The more specific and contextual the challenge or company strategy, organisational capabilities, data maturity, and business context, the less useful a pure AI-generated response becomes. As a tool for refining and stress-testing your own thinking, however, it is genuinely valuable.
On the other side, where are claims about generative AI’s benefits more noise than substance?
Two areas stand out.
The first is large-scale content generation such as producing emails, newsletters, and communications at volume. If an organisation is generating significant content with AI while recipients are using AI tools to summarise it, it is worth asking whether any real value is being created in that cycle.
The second is the argument that AI can replace junior employees. I regularly hear the claim that generative AI can perform the work that previously required early-career hires. I disagree strongly.
These tools cannot replicate the fresh thinking, genuine challenge, or unique perspective that junior colleagues bring; they produce an aggregate of existing content.
Beyond the immediate quality concern, there is a strategic problem: if organisations stop bringing in junior talent, they undermine their own pipeline of future senior expertise.
Are you seeing LLMs genuinely embedded into enterprise workflows anywhere?
Legal departments are a particularly interesting case.
One might expect them to be among the last to adopt, given the precision their work demands. In practice, however, a significant part of legal work involves searching large document repositories, finding relevant references, and summarising information across lengthy materials, which are tasks at which LLMs excel.

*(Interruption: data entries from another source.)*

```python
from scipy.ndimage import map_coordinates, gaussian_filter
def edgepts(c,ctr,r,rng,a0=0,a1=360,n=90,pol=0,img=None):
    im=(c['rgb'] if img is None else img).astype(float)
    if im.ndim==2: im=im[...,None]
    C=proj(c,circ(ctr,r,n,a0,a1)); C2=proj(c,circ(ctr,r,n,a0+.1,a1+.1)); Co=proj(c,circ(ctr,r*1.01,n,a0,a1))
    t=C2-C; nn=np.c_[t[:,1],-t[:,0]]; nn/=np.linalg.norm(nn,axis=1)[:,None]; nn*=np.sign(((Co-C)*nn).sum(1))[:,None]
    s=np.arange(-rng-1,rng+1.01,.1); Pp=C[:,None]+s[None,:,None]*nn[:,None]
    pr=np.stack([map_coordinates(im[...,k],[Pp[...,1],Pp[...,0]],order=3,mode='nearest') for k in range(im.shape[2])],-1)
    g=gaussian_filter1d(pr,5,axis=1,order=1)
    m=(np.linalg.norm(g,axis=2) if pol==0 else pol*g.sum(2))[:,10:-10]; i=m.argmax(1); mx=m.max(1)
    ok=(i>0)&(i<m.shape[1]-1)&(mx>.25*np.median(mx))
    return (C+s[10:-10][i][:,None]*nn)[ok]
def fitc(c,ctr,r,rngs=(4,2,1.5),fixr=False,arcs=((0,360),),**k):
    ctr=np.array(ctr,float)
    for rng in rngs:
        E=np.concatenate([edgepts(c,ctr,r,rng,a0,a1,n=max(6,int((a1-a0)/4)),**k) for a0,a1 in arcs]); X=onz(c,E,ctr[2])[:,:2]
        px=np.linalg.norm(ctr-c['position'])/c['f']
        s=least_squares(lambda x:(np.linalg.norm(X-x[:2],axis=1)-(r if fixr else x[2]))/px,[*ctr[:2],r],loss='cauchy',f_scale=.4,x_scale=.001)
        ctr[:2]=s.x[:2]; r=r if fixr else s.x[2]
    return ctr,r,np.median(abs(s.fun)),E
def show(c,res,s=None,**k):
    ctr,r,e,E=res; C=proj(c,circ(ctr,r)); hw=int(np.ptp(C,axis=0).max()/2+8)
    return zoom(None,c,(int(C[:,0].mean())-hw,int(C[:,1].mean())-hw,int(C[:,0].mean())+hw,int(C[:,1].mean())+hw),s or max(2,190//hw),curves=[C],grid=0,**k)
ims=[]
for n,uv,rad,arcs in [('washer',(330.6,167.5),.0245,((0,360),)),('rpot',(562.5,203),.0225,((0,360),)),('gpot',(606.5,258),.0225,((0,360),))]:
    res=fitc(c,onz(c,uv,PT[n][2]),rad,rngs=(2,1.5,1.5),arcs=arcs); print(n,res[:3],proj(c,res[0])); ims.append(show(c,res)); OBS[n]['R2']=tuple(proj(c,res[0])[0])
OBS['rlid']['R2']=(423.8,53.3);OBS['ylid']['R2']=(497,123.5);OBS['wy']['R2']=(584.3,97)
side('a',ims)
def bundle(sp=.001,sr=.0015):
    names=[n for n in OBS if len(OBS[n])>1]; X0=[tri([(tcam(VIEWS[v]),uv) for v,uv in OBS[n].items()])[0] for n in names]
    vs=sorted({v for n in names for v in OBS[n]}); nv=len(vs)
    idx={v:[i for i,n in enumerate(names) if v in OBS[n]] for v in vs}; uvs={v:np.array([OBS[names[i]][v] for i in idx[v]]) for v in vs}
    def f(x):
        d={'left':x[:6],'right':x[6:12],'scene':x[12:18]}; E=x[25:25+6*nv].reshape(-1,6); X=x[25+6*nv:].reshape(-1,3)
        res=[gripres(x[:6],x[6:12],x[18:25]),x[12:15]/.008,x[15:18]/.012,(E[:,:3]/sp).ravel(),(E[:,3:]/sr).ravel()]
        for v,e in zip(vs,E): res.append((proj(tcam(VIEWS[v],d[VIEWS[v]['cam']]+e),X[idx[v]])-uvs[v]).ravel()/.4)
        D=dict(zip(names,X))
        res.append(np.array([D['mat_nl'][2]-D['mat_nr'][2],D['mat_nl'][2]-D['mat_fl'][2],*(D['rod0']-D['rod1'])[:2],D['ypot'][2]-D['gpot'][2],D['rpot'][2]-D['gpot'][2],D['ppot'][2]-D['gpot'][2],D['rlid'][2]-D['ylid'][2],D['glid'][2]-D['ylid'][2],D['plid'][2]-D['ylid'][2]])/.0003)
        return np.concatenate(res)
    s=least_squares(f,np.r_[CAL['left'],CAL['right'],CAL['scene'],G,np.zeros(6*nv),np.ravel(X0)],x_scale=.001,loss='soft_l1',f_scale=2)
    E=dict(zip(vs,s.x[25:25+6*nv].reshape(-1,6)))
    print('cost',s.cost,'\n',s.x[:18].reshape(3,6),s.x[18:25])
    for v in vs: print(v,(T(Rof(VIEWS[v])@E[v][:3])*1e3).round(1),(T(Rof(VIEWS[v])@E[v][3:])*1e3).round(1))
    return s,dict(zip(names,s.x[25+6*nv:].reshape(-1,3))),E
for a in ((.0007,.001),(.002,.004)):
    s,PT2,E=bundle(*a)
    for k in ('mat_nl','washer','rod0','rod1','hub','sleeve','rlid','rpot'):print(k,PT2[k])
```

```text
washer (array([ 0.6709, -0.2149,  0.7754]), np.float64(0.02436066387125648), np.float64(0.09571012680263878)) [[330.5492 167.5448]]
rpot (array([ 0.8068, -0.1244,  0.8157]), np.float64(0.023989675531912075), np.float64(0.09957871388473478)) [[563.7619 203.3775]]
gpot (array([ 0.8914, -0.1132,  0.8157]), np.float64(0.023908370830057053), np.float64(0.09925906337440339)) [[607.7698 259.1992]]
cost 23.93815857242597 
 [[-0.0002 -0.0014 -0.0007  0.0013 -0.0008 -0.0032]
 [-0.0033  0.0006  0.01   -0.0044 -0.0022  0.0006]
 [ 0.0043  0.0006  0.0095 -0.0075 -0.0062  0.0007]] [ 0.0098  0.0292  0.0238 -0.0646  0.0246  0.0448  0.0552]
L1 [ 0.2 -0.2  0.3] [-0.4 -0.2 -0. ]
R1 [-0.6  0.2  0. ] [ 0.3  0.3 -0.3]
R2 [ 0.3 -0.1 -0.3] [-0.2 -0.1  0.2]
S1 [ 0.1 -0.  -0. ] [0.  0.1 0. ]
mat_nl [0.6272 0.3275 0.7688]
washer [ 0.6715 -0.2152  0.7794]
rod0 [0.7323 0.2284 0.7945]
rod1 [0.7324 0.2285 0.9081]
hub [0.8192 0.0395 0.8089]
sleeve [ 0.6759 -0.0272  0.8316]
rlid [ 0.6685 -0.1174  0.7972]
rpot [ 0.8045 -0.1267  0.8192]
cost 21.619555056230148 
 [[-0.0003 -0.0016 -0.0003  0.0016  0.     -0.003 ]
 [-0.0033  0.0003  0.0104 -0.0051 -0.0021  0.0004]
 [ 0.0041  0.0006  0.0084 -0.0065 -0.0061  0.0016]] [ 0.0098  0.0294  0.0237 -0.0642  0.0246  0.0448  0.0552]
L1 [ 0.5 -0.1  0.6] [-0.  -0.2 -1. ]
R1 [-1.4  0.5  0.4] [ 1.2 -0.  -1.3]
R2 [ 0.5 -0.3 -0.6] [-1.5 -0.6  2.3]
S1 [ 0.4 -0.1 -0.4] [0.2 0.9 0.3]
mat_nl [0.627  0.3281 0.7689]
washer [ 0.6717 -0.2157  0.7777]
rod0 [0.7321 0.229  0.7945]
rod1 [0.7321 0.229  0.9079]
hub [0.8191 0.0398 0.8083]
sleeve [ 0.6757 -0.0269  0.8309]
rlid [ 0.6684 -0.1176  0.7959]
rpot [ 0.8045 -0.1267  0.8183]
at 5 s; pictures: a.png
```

The use case is not about replacing legal reasoning or decision-making; it is about navigating a 500-page contract efficiently and surfacing the information that matters. That frees legal professionals to spend their time on work that genuinely requires human expertise and judgement.

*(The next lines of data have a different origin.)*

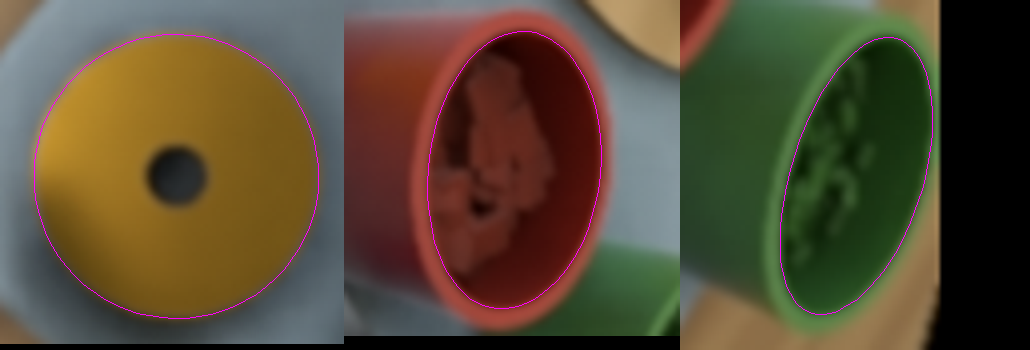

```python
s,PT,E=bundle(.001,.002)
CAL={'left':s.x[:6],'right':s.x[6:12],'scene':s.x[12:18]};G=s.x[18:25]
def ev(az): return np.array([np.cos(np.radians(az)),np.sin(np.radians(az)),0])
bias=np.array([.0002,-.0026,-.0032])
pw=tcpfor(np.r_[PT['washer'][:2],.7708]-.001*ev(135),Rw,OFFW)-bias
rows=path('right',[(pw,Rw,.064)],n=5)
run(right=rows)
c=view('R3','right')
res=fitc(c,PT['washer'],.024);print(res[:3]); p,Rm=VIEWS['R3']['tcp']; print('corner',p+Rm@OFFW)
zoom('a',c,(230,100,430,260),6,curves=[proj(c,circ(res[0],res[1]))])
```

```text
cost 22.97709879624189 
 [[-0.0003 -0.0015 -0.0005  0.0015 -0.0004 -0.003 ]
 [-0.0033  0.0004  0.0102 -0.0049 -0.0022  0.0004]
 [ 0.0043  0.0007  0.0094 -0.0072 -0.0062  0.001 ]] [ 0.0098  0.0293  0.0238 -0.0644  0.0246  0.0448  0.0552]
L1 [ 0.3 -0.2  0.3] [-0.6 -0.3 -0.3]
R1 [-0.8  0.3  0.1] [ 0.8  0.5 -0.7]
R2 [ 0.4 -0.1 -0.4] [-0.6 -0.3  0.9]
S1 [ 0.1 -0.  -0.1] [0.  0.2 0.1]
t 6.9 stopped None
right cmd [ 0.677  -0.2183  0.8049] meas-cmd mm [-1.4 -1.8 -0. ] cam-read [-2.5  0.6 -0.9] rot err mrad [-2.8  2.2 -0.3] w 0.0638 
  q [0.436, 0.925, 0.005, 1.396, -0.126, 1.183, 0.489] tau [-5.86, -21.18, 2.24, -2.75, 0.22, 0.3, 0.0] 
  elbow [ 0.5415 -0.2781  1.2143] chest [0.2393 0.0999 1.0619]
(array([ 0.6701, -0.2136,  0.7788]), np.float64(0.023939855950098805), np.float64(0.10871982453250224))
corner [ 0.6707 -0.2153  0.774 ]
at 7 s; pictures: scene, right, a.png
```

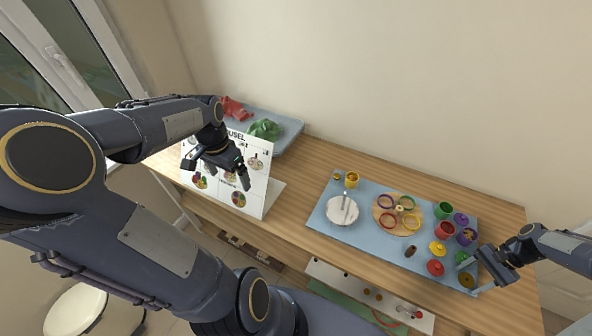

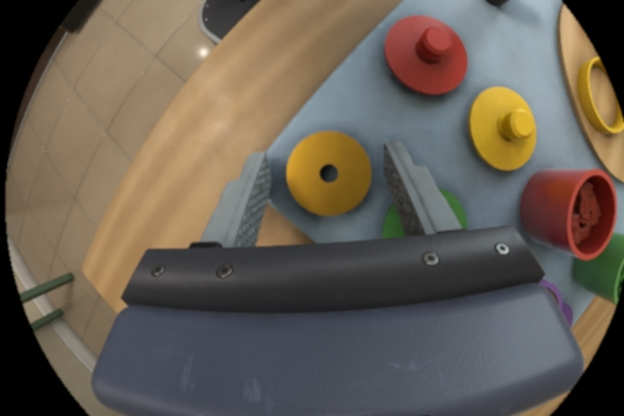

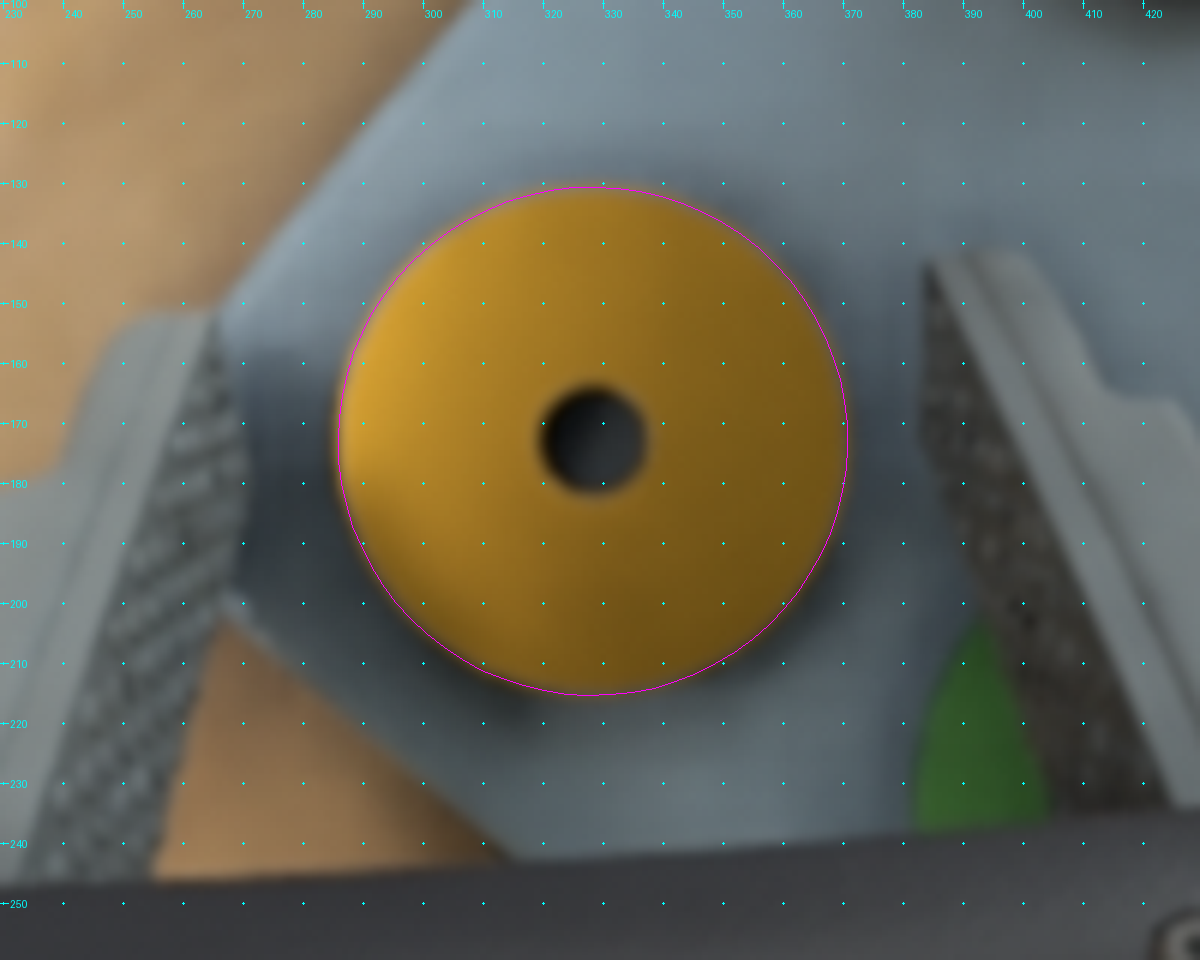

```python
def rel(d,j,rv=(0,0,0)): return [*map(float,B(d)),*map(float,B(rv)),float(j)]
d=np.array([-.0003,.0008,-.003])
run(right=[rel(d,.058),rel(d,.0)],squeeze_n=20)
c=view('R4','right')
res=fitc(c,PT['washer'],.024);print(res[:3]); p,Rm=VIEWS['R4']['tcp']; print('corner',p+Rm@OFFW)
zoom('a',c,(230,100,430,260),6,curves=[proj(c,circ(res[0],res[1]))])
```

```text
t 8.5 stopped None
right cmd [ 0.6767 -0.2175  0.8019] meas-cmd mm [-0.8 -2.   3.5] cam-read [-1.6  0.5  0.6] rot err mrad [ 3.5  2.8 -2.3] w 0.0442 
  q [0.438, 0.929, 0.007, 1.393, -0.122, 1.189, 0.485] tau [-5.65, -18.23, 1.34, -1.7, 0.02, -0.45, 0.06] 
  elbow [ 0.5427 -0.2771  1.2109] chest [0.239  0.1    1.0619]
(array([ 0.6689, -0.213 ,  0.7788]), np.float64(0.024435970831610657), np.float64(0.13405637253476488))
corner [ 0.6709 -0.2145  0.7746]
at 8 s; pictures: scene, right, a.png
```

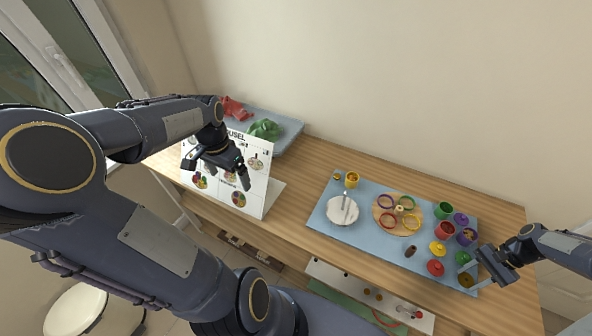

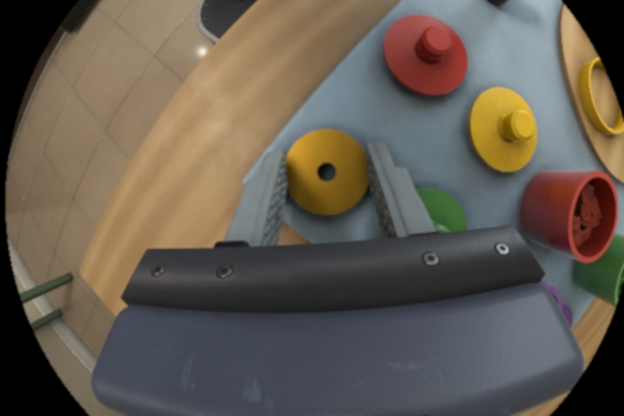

Is that adoption coming from individuals using consumer AI tools, or from specialist legal AI vendors?
Both, but data privacy is the critical constraint.

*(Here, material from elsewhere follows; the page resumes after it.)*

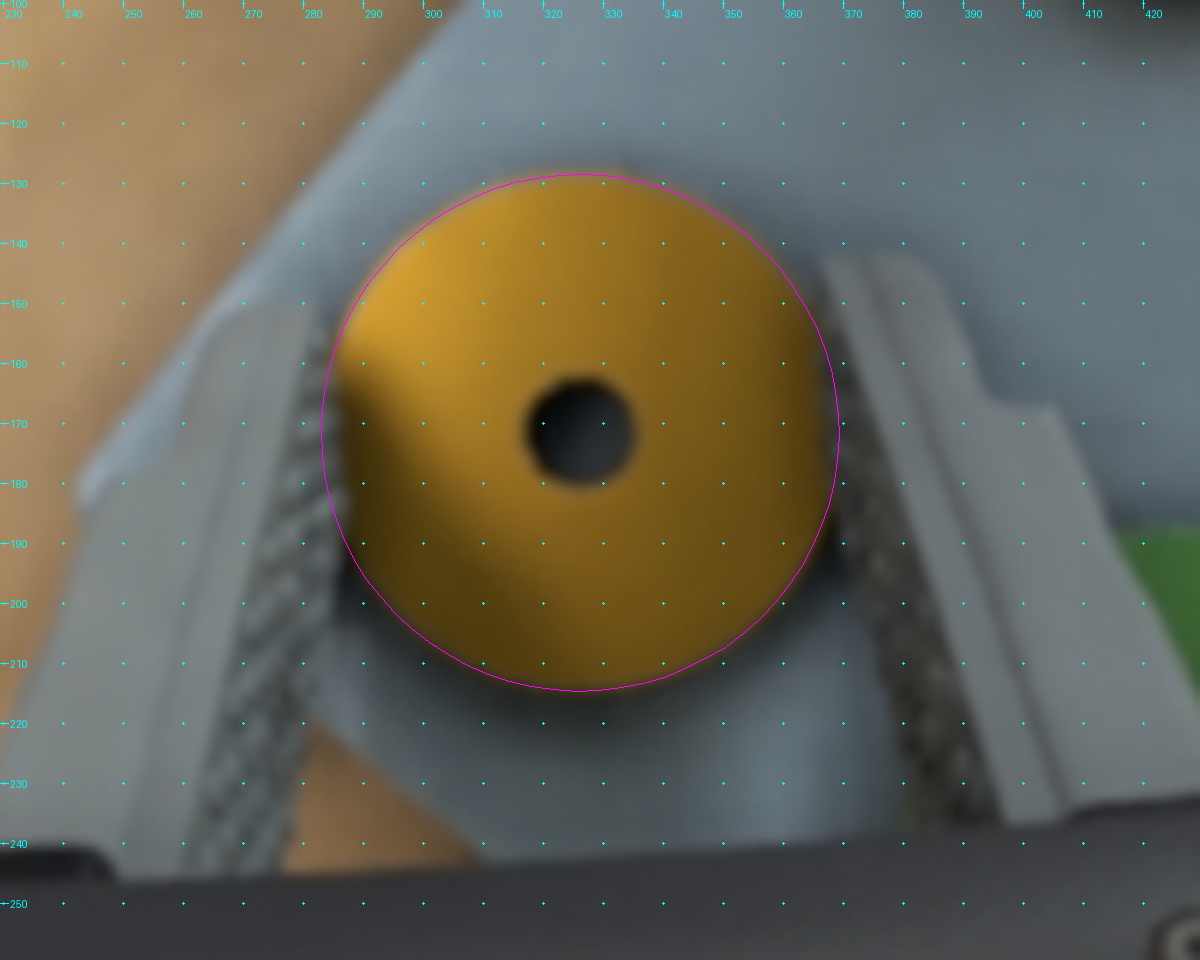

Most commercial AI solutions depend on large technology platforms, and for many organisations, particularly public sector bodies and regulated industries, routing sensitive data through those platforms raises significant compliance concerns, especially around cross-border data access.
The opportunity for specialist startups lies precisely here: developing solutions where data is hosted locally or within a specific jurisdiction, satisfying the regulatory requirements that major platforms currently cannot.
In regulated and public sector contexts, that capability is becoming a genuine differentiator.
How exposed are businesses to legal risk around copyright, patents, and privacy when using AI?
This is an area of rapid legal development, but one important misconception is worth addressing directly.
AI-generated content is not straightforwardly protected as intellectual property. Current frameworks in most jurisdictions require meaningful human involvement for copyright or patent protection to apply.
If you generate a logo entirely with AI, another company could generate the same output, and your legal recourse would be limited.
I would encourage leaders to think carefully about how they use AI in any context where they intend to protect the resulting work. The tool can support the creative process; it should not be the sole author of something you plan to own.
Any final advice for data leaders?
Stay curious. Treat AI as a tool, and treat data as the differentiator.
The organisations that will create lasting competitive advantage are those that invest seriously in their own data, not those that simply adopt the most visible AI applications.
Make sure that everything you do with data and AI is genuinely creating value, not just demonstrating activity.
Trust, culture, and the human dimension of change are as important as the technical infrastructure.